Today's Washington Post carries a front-page story entitled "How Innovation Killed the Lights." It's a tale already told in other places and in other contexts, of how a small General Electric plant that had been manufacturing the now old-fashioned incandescent light bulbs is closing down. It focuses on the human impact of a couple of hundred lost jobs, and suggests (as the title indicates) that "innovation" was responsible.
Well, in a way, yes. Technology advanced to a new concept of residential light bulbs, the compact fluorescent (CFL for short) and the end result was the expiration of this plant. But that's a little too "post hoc, ergo prompter hoc" for my taste. I see the story differently.

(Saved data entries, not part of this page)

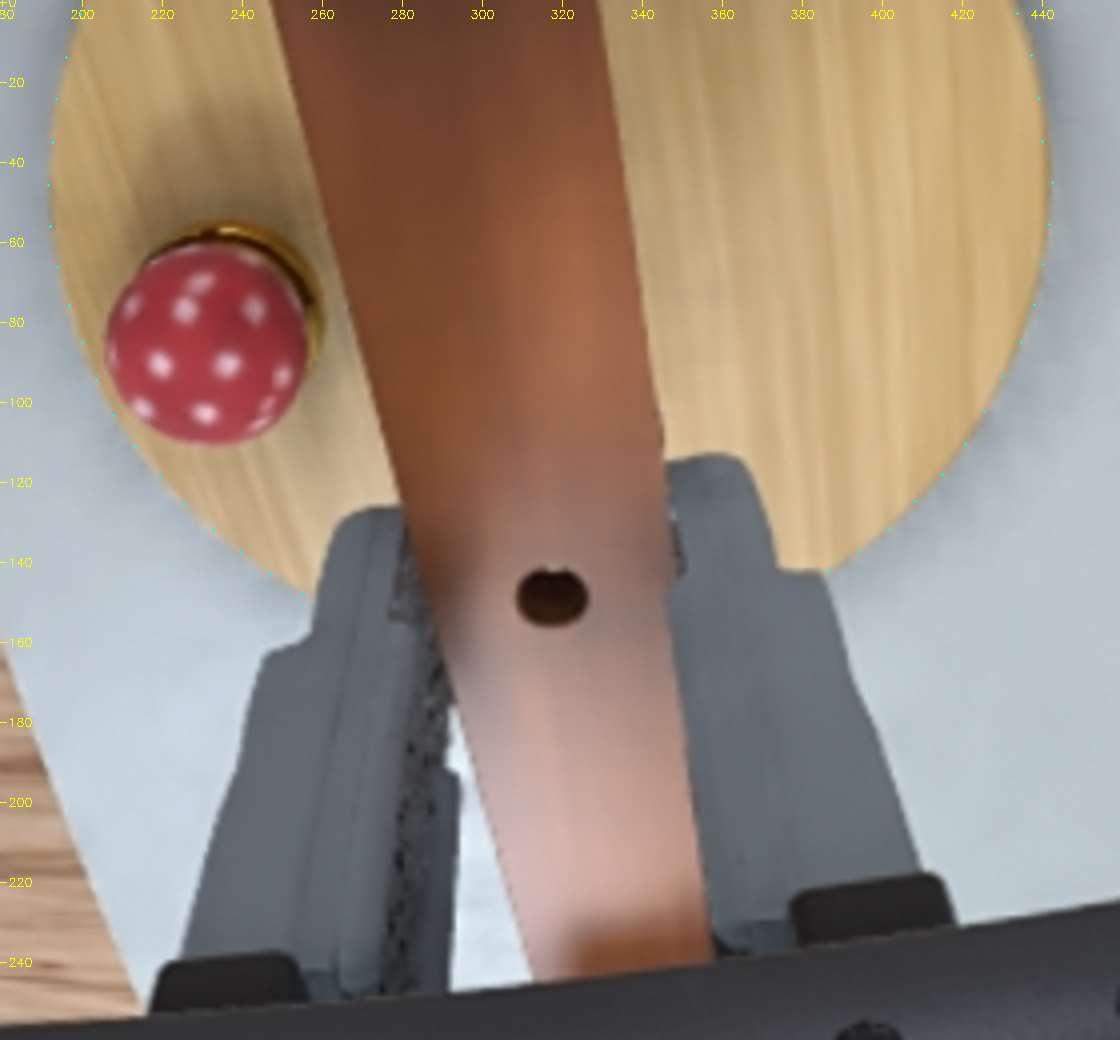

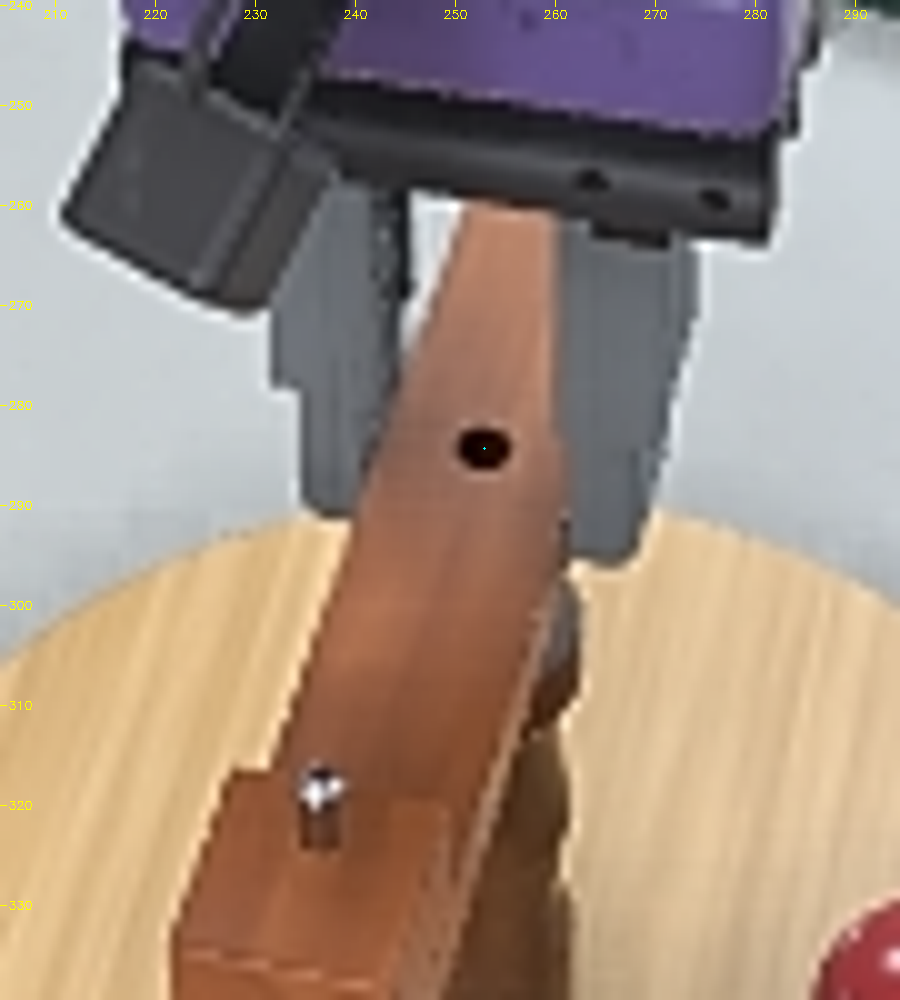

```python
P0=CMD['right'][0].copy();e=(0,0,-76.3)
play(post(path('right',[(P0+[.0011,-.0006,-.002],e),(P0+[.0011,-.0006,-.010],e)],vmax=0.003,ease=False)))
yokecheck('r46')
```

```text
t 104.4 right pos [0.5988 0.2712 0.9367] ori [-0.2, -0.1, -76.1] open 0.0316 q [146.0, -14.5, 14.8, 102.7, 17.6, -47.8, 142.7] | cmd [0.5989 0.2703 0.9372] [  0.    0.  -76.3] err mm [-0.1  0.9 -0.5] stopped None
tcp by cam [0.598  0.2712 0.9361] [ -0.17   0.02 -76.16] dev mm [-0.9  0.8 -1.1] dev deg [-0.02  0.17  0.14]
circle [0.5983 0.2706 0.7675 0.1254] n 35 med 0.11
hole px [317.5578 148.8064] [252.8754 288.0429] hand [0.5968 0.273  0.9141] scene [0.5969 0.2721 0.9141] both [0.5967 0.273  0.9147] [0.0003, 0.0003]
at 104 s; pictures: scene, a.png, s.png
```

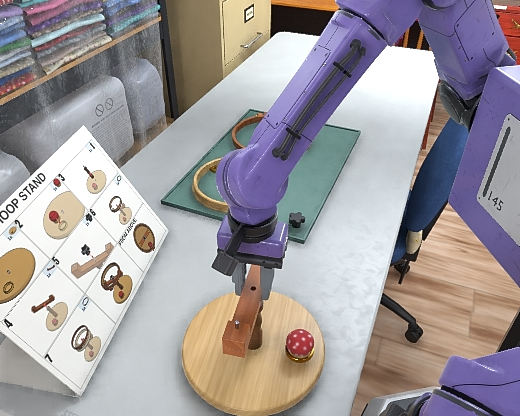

To me, this demise of this plant demonstrates not the effects of scientific/technological innovation, but the results of a lack of manufacturing/business innovation. The latter is at the root of our current economic doldrums. New ideas are always coming along, sometimes driven by technology, sometimes by changes in society's approach to a product. In the case of light bulbs, it was both. This kind of change is a given. New techniques, new materials, new ideas ... all these can wreak major changes in a product or an entire industry.
But the success of our economy depends on how well business adapts to it. It's said (even in business circles at times) that if you're not a part of the solution, you're part of the problem. More germane here is a slight rephrasing: If you're not a part of the future, you're part of the past.

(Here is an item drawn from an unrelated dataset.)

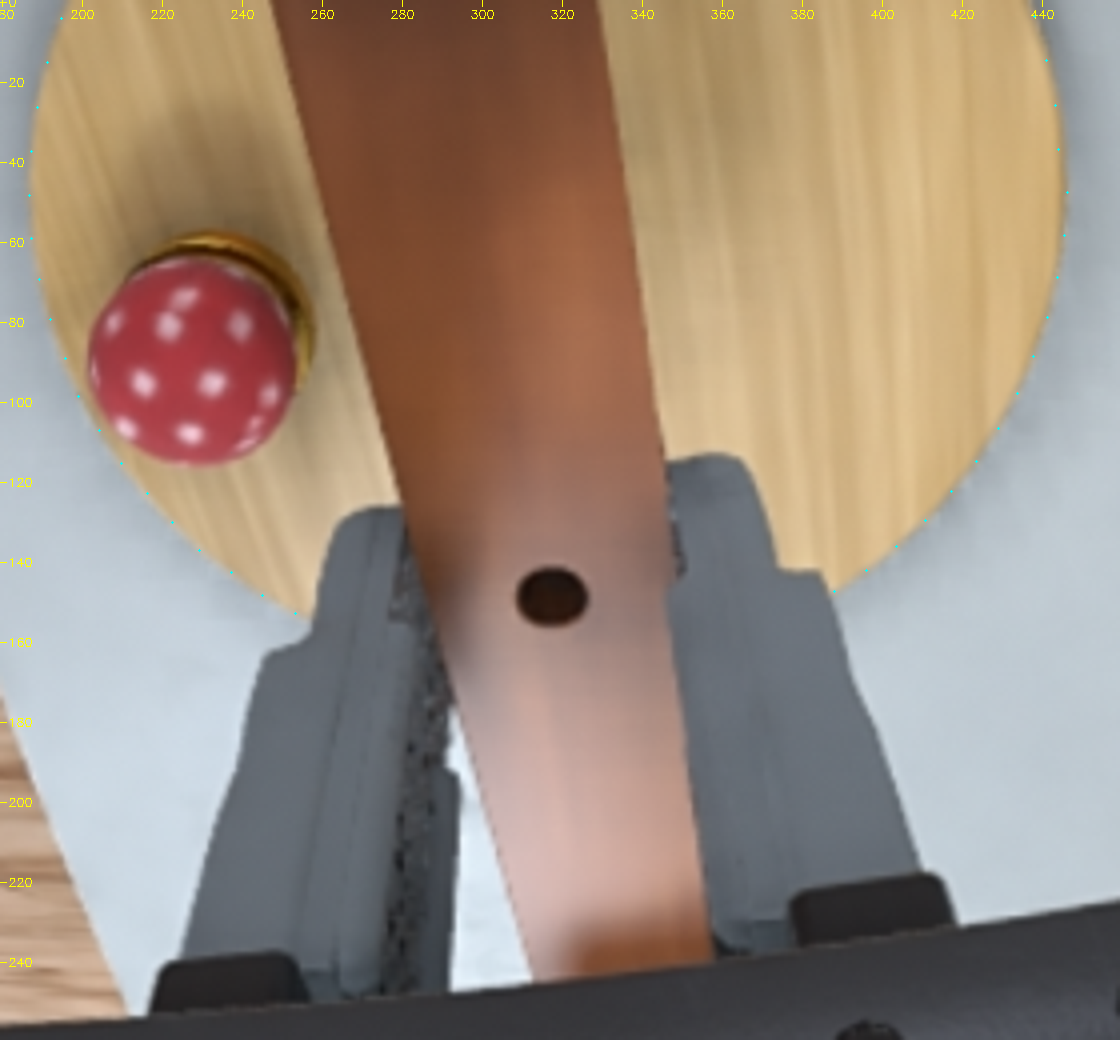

As CFLs were developed (in the U.S.!), with a clear advantage in much lower energy consumption, a sharp company would have begun to look at ways of producing. Of course there were problems (early versions needed to be hand-blown) but the Chinese solved them (and now have moved beyond that labor-intensive stage).

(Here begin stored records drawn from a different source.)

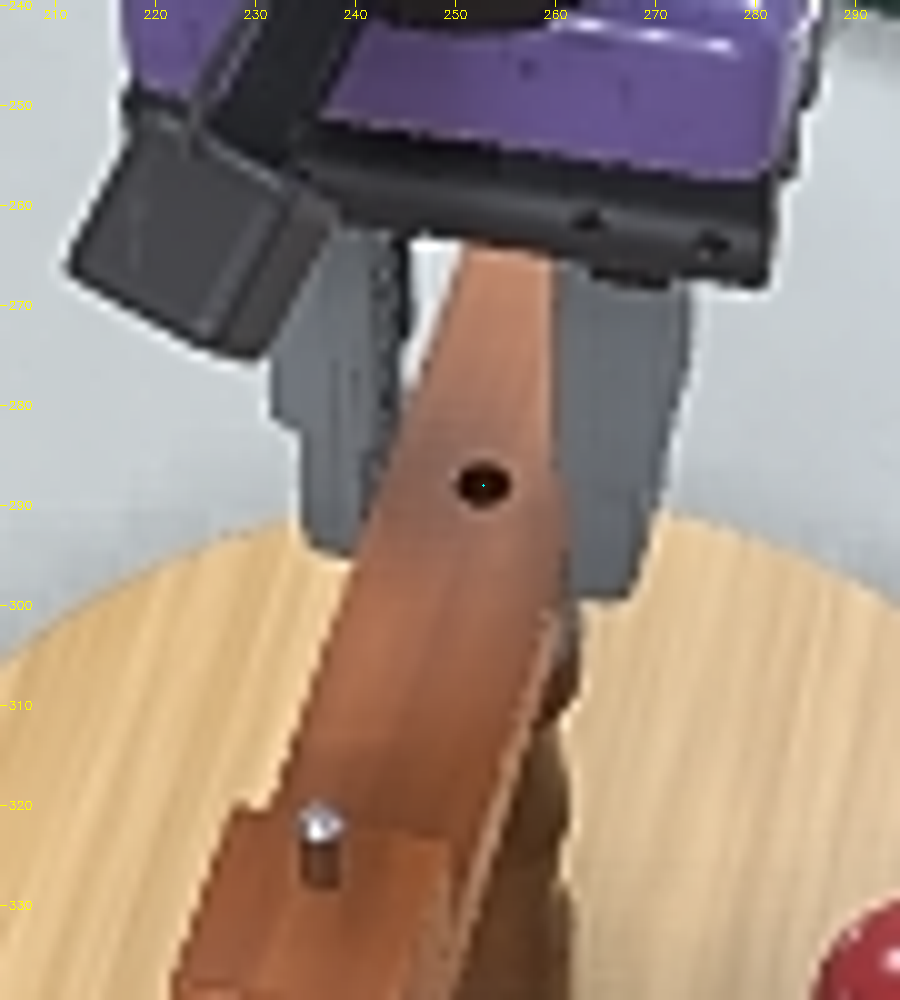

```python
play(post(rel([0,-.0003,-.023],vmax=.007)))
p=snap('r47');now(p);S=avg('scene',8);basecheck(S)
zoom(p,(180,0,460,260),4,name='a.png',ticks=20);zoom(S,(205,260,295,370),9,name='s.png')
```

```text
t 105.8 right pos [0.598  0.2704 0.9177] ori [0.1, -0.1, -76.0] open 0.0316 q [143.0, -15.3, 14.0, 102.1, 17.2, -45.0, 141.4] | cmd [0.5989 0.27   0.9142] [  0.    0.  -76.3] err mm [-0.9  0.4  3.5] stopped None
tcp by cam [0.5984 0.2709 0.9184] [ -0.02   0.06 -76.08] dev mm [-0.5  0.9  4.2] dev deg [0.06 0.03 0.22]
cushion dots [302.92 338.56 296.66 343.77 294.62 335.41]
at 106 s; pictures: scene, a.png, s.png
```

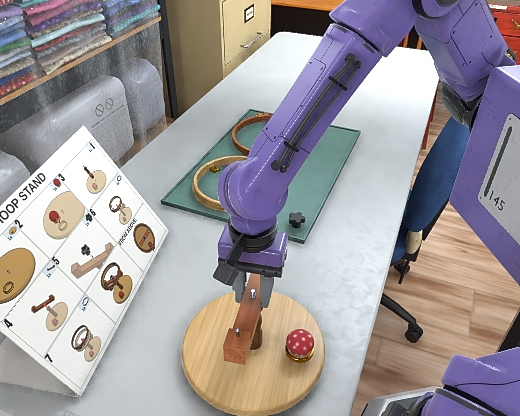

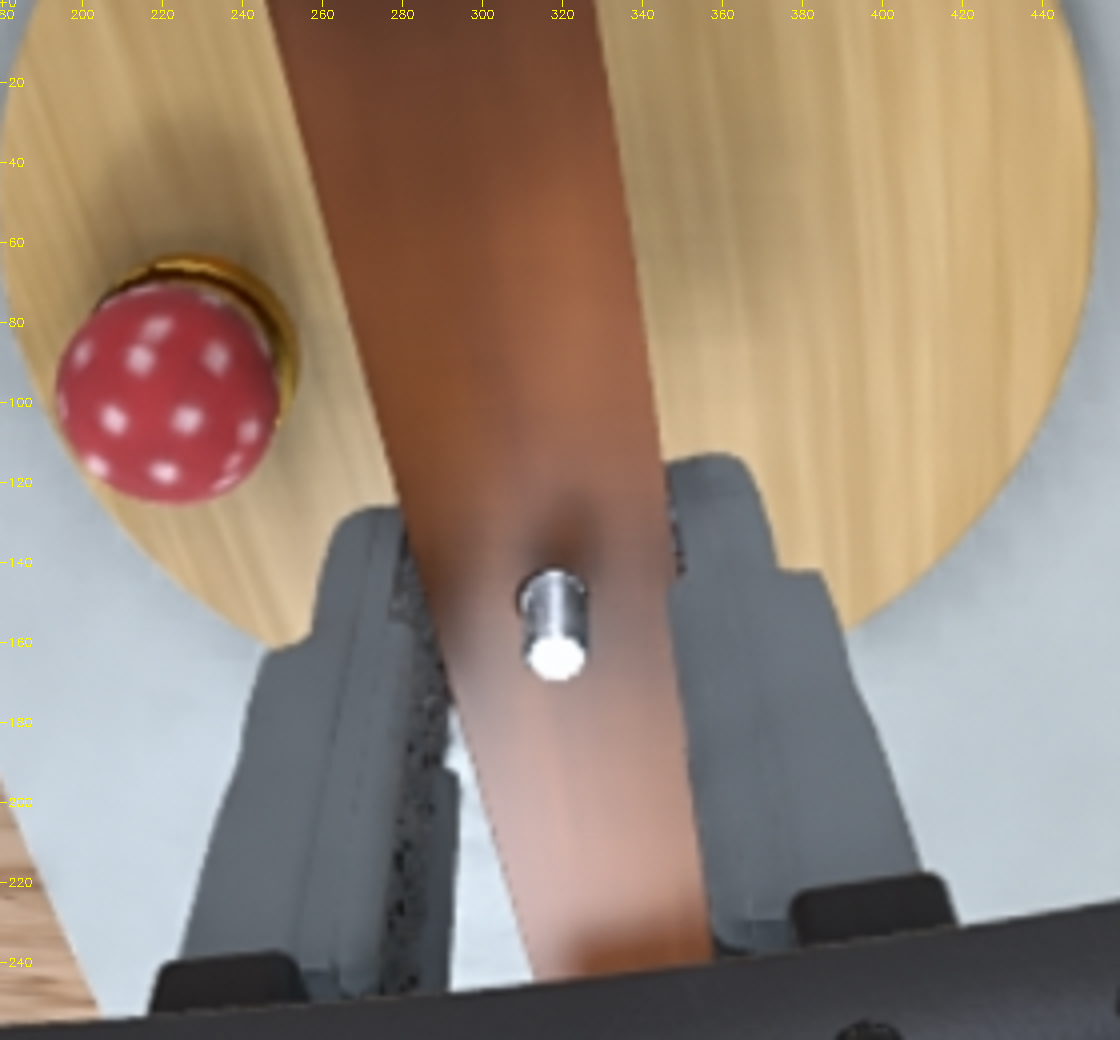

Couldn't we have done that in the U.S.? Yes, most certainly; but the first reaction of General Electric was to oppose any efforts at legislation that would create incentives to switch, or to make it easier to begin producing CFLs. So GE, often touted as one of our best and most innovative companies, immediately became not an innovator, but a defender of the status quo.
Eventually, years too late, GE checked out the costs of producing the new bulbs in the U.S., but they looked only at the prospect of converting the old plant to the new production, even though it's pretty well known that retrofitting can be more expensive than building anew. Not surprisingly they found it would cost too much, and the product would have to be priced significantly higher than the Chinese-produced ones. (It's worth noting also that GE already had an investment in the alternate, but second-class, technology of halogen lighting.)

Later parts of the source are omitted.